To address the twin balance sheet (TBS) problem –overleveraged companies and NPA-encumbered public sector banks – finance ministry’s economists on Tuesday floated an idea to redeploy the central bank’s capital, say about Rs 4 lakh crore, as well as the one-off gains from demonetisation to set up a public sector asset reconstruction company and to recapitalise PSBs.
Taking forward the idea, which was first advocated by the ministry’s economists in FY16 Economic Survey, their Survey for FY17 said: “Perhaps it is time to consider a different approach – a centralised Public Sector Asset Rehabilitation Agency (PARA) that could take charge of the largest, most difficult cases, and make politically tough decisions to reduce debt.”
For some time, India has been trying to solve its TBS using a decentralised approach, under which banks have been put in charge of the restructuring decisions. But decisive resolutions of the loans, concentrated in the large companies, have eluded successive attempts at reform. The problem has consequently continued to fester: NPAs keep growing, while credit and investment keep falling.
The gross NPAs of the PSBs has shot up from Rs 2.77 lakh crore in September 2015 to Rs 5.59 lakh crore at end-June 2016 after RBI’s asset quality review guidelines made provisioning mandatory for certain assets.
Weak debt servicing capacity of many large corporates pushed the stressed assets (gross NPA and restructured loans) of public sector banks rose from Rs 7.46 lakh crore (14.62% of gross advances) as on March 2016 to Rs 7.83 lakh crore (15.74%) as on June 2016.

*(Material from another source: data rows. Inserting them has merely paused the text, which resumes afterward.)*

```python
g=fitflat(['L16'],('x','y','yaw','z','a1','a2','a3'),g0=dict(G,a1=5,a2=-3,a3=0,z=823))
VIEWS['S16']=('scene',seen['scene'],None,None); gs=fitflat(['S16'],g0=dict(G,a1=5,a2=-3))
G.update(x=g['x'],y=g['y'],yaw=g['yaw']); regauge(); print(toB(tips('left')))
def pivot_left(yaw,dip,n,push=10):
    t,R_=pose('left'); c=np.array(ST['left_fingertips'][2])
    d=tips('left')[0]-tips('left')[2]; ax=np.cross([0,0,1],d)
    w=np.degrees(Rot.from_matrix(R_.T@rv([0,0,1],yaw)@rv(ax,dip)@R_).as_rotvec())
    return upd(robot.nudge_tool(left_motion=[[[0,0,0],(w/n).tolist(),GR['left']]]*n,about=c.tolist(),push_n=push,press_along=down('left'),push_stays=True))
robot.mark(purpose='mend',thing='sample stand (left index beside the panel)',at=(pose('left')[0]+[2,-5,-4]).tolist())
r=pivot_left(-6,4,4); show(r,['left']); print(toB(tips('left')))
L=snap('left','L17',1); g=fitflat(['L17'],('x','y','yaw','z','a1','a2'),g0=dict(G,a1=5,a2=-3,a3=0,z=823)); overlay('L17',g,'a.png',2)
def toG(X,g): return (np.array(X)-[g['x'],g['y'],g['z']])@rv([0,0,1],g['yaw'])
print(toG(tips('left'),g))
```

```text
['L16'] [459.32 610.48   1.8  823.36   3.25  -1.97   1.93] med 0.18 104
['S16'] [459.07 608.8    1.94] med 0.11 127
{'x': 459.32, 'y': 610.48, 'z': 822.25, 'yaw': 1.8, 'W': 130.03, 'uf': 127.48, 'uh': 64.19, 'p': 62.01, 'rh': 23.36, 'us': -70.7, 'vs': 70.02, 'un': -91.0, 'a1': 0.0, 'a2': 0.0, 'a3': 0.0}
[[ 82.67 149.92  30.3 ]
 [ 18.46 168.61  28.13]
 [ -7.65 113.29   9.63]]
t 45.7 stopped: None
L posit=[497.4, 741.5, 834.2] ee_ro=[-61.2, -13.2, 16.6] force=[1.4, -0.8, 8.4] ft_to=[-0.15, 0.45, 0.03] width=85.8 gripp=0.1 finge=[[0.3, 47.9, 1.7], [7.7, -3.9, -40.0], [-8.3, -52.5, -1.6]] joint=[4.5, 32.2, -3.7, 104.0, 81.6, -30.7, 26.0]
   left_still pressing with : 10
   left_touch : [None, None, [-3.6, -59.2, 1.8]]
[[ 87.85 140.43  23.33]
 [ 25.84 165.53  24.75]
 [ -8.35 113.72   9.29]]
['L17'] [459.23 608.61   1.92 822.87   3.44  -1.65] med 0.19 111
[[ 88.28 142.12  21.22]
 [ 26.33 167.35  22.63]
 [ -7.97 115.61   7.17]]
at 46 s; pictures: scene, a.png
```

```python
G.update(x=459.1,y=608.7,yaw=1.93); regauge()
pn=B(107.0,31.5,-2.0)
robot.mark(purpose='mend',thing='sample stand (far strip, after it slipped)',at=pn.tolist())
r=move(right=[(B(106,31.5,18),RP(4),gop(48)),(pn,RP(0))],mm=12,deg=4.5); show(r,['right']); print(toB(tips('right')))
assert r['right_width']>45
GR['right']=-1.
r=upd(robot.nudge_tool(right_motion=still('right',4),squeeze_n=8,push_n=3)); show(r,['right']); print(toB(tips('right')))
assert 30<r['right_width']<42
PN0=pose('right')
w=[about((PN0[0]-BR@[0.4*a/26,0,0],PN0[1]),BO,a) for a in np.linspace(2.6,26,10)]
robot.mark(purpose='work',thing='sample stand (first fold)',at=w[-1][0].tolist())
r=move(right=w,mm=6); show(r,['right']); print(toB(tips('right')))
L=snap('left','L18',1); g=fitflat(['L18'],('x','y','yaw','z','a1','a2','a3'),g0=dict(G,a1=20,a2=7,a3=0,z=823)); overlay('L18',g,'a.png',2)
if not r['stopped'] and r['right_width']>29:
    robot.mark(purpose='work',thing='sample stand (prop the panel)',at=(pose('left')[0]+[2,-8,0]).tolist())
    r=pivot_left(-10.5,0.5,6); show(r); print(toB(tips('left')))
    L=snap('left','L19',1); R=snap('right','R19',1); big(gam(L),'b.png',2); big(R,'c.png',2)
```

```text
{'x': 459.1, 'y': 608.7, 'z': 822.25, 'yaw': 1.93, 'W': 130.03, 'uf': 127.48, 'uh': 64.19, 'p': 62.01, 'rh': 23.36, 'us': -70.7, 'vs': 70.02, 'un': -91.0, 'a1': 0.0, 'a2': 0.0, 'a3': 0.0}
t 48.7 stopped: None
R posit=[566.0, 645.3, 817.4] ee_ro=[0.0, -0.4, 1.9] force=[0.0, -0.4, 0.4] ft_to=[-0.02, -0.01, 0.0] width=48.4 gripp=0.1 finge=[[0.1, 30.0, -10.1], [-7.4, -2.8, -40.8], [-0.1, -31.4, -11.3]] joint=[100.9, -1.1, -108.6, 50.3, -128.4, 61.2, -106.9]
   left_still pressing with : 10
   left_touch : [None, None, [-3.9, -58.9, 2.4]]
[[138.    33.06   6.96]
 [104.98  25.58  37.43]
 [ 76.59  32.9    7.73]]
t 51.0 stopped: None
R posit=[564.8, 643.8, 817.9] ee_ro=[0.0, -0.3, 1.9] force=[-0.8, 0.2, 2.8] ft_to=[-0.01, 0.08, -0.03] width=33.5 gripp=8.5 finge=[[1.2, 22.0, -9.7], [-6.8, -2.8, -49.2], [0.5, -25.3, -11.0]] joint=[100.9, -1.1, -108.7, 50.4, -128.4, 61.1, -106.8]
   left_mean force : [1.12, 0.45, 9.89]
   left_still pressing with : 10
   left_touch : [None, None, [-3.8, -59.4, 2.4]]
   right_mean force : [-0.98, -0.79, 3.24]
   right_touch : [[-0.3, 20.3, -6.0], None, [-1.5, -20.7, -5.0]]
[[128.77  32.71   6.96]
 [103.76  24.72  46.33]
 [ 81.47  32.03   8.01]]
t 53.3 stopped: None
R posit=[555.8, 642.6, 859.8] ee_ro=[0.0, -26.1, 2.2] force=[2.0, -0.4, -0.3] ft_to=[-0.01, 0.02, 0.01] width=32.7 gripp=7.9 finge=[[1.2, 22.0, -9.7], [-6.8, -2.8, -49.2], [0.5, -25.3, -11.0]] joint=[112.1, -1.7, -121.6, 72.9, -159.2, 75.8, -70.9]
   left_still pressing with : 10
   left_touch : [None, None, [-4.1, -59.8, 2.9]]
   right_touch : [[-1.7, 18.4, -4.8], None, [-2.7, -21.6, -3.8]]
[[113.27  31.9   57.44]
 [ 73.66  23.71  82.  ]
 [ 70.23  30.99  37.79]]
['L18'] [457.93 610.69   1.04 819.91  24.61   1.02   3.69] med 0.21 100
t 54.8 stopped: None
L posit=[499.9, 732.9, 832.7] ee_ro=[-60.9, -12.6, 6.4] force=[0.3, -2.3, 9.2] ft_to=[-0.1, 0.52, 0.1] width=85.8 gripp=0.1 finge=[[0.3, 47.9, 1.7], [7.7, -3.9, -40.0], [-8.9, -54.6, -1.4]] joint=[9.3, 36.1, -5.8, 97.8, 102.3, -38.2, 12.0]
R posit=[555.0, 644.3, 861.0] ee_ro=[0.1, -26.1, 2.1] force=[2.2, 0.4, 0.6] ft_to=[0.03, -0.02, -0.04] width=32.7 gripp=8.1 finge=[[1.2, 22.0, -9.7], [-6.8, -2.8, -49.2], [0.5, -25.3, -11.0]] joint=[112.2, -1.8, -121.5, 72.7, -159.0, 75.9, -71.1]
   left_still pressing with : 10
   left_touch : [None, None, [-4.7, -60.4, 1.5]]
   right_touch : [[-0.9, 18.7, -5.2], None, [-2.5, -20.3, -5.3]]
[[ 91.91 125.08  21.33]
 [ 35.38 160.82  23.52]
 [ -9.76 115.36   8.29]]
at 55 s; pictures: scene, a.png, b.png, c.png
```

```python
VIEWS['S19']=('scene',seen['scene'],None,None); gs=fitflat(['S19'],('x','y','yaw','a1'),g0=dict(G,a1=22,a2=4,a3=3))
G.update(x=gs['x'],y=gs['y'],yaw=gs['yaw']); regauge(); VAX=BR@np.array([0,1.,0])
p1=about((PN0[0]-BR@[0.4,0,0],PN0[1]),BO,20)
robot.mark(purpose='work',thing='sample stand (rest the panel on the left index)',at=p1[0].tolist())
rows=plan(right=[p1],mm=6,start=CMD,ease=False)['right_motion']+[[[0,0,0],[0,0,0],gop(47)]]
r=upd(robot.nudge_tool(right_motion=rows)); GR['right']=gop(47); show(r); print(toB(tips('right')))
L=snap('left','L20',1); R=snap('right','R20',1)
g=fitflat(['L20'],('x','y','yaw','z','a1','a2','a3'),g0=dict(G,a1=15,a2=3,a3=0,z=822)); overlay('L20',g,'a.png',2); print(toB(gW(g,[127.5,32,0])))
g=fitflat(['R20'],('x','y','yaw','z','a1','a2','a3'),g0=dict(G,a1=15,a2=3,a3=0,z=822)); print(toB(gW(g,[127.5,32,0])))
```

As a consequence, lending growth to corporates, seen critical to revive private investment, has turned negative in the last two years.
Private asset reconstruction companies (ARCs) haven’t proved any more successful than banks in resolving bad debts. But international experience shows that a professionally-run central agency with government backing – while not without its own difficulties – can overcome the difficulties that have impeded progress, the Survey said, advocating for a PARA.
Acknowledging that capital requirement would be huge to fund a PARA, it suggested that: “The RBI would (in effect) transfer some of the government securities it is currently holding to PSBs and PARA. As a result, the RBI’s capital would decrease, while that of the banks and PARA would increase. There would be no implications for monetary policy, since no new money would be created.”
Citing international precedents such as US Federal Reserve, the Survey noted that if the central bank transfers Rs 4 lakh crore out of its capital (FY16 RBI balance sheet shows Rs 8.8 lakh crore in internal reserves and unrealised gains due to periodic revaluation of gold and foreign currency assets).
Its analysis showed that RBI is one of the heavily capitalised central banks in the world.